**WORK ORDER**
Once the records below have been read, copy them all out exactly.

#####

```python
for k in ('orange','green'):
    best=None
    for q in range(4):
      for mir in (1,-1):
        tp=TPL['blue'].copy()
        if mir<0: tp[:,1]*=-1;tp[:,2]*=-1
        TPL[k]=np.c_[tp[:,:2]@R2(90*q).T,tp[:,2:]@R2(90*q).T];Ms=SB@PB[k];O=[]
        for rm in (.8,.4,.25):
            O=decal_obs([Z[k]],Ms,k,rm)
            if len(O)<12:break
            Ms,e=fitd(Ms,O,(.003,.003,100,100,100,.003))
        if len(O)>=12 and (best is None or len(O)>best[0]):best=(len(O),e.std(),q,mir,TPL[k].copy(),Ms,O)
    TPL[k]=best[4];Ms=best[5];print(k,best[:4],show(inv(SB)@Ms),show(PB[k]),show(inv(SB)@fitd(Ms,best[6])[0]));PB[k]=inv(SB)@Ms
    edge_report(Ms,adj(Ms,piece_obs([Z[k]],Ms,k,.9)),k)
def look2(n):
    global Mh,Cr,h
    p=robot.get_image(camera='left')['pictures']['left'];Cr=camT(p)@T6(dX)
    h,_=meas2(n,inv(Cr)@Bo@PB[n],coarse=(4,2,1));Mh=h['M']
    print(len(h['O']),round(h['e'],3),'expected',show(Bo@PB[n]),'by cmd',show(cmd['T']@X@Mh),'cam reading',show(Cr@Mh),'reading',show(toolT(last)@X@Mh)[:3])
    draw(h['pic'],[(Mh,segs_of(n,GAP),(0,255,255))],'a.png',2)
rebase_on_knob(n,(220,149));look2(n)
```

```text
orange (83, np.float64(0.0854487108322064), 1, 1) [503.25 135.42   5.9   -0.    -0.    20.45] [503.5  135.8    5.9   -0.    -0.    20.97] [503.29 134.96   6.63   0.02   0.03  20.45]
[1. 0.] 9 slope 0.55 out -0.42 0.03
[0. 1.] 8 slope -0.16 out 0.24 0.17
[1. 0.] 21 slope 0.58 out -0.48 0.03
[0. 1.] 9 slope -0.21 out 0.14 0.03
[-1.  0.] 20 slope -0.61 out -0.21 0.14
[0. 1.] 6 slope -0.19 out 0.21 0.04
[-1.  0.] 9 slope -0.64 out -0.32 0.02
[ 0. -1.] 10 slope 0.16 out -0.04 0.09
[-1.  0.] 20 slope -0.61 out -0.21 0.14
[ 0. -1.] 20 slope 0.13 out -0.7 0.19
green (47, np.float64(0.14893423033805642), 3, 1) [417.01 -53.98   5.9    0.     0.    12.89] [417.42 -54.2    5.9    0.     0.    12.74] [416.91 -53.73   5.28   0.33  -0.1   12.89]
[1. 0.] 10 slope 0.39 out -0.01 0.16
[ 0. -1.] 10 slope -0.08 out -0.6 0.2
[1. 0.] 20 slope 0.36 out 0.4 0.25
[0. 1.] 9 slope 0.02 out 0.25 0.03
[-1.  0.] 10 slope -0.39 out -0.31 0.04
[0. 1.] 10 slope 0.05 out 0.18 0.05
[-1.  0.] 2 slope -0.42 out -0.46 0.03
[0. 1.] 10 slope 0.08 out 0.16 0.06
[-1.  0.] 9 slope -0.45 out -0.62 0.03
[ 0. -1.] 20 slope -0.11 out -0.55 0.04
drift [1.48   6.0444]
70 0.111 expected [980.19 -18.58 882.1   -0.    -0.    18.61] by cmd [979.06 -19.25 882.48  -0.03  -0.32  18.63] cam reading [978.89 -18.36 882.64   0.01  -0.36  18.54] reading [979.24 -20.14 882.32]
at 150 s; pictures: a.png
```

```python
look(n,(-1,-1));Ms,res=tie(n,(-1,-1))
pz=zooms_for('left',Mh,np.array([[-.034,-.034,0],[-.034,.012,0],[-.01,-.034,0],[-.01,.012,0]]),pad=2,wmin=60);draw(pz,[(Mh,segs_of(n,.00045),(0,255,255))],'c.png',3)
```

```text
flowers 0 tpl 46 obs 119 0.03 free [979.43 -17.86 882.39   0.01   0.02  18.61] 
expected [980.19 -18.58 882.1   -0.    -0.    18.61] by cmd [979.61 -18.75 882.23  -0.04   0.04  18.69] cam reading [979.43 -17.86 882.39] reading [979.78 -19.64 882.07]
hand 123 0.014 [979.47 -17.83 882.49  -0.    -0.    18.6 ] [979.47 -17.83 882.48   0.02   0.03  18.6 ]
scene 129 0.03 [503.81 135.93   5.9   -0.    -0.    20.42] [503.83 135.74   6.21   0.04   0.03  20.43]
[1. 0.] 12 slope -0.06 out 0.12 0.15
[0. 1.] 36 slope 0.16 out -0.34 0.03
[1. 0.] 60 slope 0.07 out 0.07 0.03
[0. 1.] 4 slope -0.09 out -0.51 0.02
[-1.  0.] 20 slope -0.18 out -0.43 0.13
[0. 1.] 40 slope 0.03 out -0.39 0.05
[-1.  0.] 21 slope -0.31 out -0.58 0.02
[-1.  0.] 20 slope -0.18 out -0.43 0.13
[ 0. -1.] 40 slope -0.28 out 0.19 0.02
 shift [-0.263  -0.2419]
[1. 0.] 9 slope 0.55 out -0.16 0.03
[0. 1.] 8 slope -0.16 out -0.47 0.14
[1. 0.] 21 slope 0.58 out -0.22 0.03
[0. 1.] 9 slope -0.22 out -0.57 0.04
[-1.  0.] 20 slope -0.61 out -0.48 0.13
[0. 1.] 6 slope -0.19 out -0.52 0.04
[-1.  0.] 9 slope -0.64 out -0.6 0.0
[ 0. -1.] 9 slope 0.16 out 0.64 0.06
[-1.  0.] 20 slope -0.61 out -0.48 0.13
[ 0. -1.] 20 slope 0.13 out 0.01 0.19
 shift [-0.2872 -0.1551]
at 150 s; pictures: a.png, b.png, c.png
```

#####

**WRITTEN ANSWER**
```python
for k in ('orange','green'):
    best=None
    for q in range(4):
      for mir in (1,-1):
        tp=TPL['blue'].copy()
        if mir<0: tp[:,1]*=-1;tp[:,2]*=-1
        TPL[k]=np.c_[tp[:,:2]@R2(90*q).T,tp[:,2:]@R2(90*q).T];Ms=SB@PB[k];O=[]
        for rm in (.8,.4,.25):
            O=decal_obs([Z[k]],Ms,k,rm)
            if len(O)<12:break
            Ms,e=fitd(Ms,O,(.003,.003,100,100,100,.003))
        if len(O)>=12 and (best is None or len(O)>best[0]):best=(len(O),e.std(),q,mir,TPL[k].copy(),Ms,O)
    TPL[k]=best[4];Ms=best[5];print(k,best[:4],show(inv(SB)@Ms),show(PB[k]),show(inv(SB)@fitd(Ms,best[6])[0]));PB[k]=inv(SB)@Ms
    edge_report(Ms,adj(Ms,piece_obs([Z[k]],Ms,k,.9)),k)
def look2(n):
    global Mh,Cr,h
    p=robot.get_image(camera='left')['pictures']['left'];Cr=camT(p)@T6(dX)
    h,_=meas2(n,inv(Cr)@Bo@PB[n],coarse=(4,2,1));Mh=h['M']
    print(len(h['O']),round(h['e'],3),'expected',show(Bo@PB[n]),'by cmd',show(cmd['T']@X@Mh),'cam reading',show(Cr@Mh),'reading',show(toolT(last)@X@Mh)[:3])
    draw(h['pic'],[(Mh,segs_of(n,GAP),(0,255,255))],'a.png',2)
rebase_on_knob(n,(220,149));look2(n)
```

```text
orange (83, np.float64(0.0854487108322064), 1, 1) [503.25 135.42   5.9   -0.    -0.    20.45] [503.5  135.8    5.9   -0.    -0.    20.97] [503.29 134.96   6.63   0.02   0.03  20.45]
[1. 0.] 9 slope 0.55 out -0.42 0.03
[0. 1.] 8 slope -0.16 out 0.24 0.17
[1. 0.] 21 slope 0.58 out -0.48 0.03
[0. 1.] 9 slope -0.21 out 0.14 0.03
[-1.  0.] 20 slope -0.61 out -0.21 0.14
[0. 1.] 6 slope -0.19 out 0.21 0.04
[-1.  0.] 9 slope -0.64 out -0.32 0.02
[ 0. -1.] 10 slope 0.16 out -0.04 0.09
[-1.  0.] 20 slope -0.61 out -0.21 0.14
[ 0. -1.] 20 slope 0.13 out -0.7 0.19
green (47, np.float64(0.14893423033805642), 3, 1) [417.01 -53.98   5.9    0.     0.    12.89] [417.42 -54.2    5.9    0.     0.    12.74] [416.91 -53.73   5.28   0.33  -0.1   12.89]
[1. 0.] 10 slope 0.39 out -0.01 0.16
[ 0. -1.] 10 slope -0.08 out -0.6 0.2
[1. 0.] 20 slope 0.36 out 0.4 0.25
[0. 1.] 9 slope 0.02 out 0.25 0.03
[-1.  0.] 10 slope -0.39 out -0.31 0.04
[0. 1.] 10 slope 0.05 out 0.18 0.05
[-1.  0.] 2 slope -0.42 out -0.46 0.03
[0. 1.] 10 slope 0.08 out 0.16 0.06
[-1.  0.] 9 slope -0.45 out -0.62 0.03
[ 0. -1.] 20 slope -0.11 out -0.55 0.04
drift [1.48   6.0444]
70 0.111 expected [980.19 -18.58 882.1   -0.    -0.    18.61] by cmd [979.06 -19.25 882.48  -0.03  -0.32  18.63] cam reading [978.89 -18.36 882.64   0.01  -0.36  18.54] reading [979.24 -20.14 882.32]
at 150 s; pictures: a.png
```

```python
look(n,(-1,-1));Ms,res=tie(n,(-1,-1))
pz=zooms_for('left',Mh,np.array([[-.034,-.034,0],[-.034,.012,0],[-.01,-.034,0],[-.01,.012,0]]),pad=2,wmin=60);draw(pz,[(Mh,segs_of(n,.00045),(0,255,255))],'c.png',3)
```

```text
flowers 0 tpl 46 obs 119 0.03 free [979.43 -17.86 882.39   0.01   0.02  18.61] 
expected [980.19 -18.58 882.1   -0.    -0.    18.61] by cmd [979.61 -18.75 882.23  -0.04   0.04  18.69] cam reading [979.43 -17.86 882.39] reading [979.78 -19.64 882.07]
hand 123 0.014 [979.47 -17.83 882.49  -0.    -0.    18.6 ] [979.47 -17.83 882.48   0.02   0.03  18.6 ]
scene 129 0.03 [503.81 135.93   5.9   -0.    -0.    20.42] [503.83 135.74   6.21   0.04   0.03  20.43]
[1. 0.] 12 slope -0.06 out 0.12 0.15
[0. 1.] 36 slope 0.16 out -0.34 0.03
[1. 0.] 60 slope 0.07 out 0.07 0.03
[0. 1.] 4 slope -0.09 out -0.51 0.02
[-1.  0.] 20 slope -0.18 out -0.43 0.13
[0. 1.] 40 slope 0.03 out -0.39 0.05
[-1.  0.] 21 slope -0.31 out -0.58 0.02
[-1.  0.] 20 slope -0.18 out -0.43 0.13
[ 0. -1.] 40 slope -0.28 out 0.19 0.02
 shift [-0.263  -0.2419]
[1. 0.] 9 slope 0.55 out -0.16 0.03
[0. 1.] 8 slope -0.16 out -0.47 0.14
[1. 0.] 21 slope 0.58 out -0.22 0.03
[0. 1.] 9 slope -0.22 out -0.57 0.04
[-1.  0.] 20 slope -0.61 out -0.48 0.13
[0. 1.] 6 slope -0.19 out -0.52 0.04
[-1.  0.] 9 slope -0.64 out -0.6 0.0
[ 0. -1.] 9 slope 0.16 out 0.64 0.06
[-1.  0.] 20 slope -0.61 out -0.48 0.13
[ 0. -1.] 20 slope 0.13 out 0.01 0.19
 shift [-0.2872 -0.1551]
at 150 s; pictures: a.png, b.png, c.png
```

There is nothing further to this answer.